Ulama yang memperbolehkan bunga bank mempunyai illat (hukum dasar) bahwa keharaman riba itu adalah karena “ad’afan mudho’afan (berlipat ganda)” dan “La Tadhlimun wa la Tudhlamaun (kamu tidak menganiaya dan tidak dianiaya)”. Menurut mereka tidak ada yang dirugikan dalam transaksi dengan bank konvensional baik dari pihak bank sendiri ataupun dari nasabah.

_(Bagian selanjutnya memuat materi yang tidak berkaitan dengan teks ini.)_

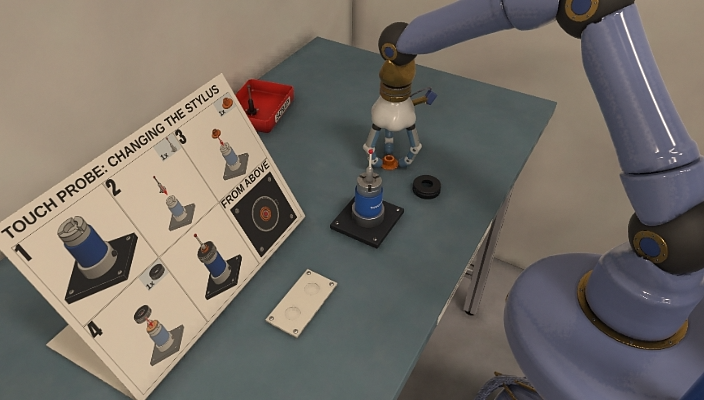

Sedangkan para ulama yang mengharamkan riba mempunyai pandangan bahwa haramnya riba itu seperti haramnya khamr, diawali dengan unsur negatif yang ada dalam riba (QS. Ar rum: 38), isyarat tentang haramnya riba (QS. An Nisa: 161), salah satu bentuk perilaku yang haram untuk dilakukan (QS. Ali Imran: 130) dan pengaharaman semua hal yang berkaitan dengan perilaku riba (QS. Al Baqarah: 278).
Demikian pembahasan tentang riba dalam perspektif Al Quran dan kita sebagai umat muslim sudah seharusnya tidak berlebihan dalam memandang hal-hal yang ada di dunia ini.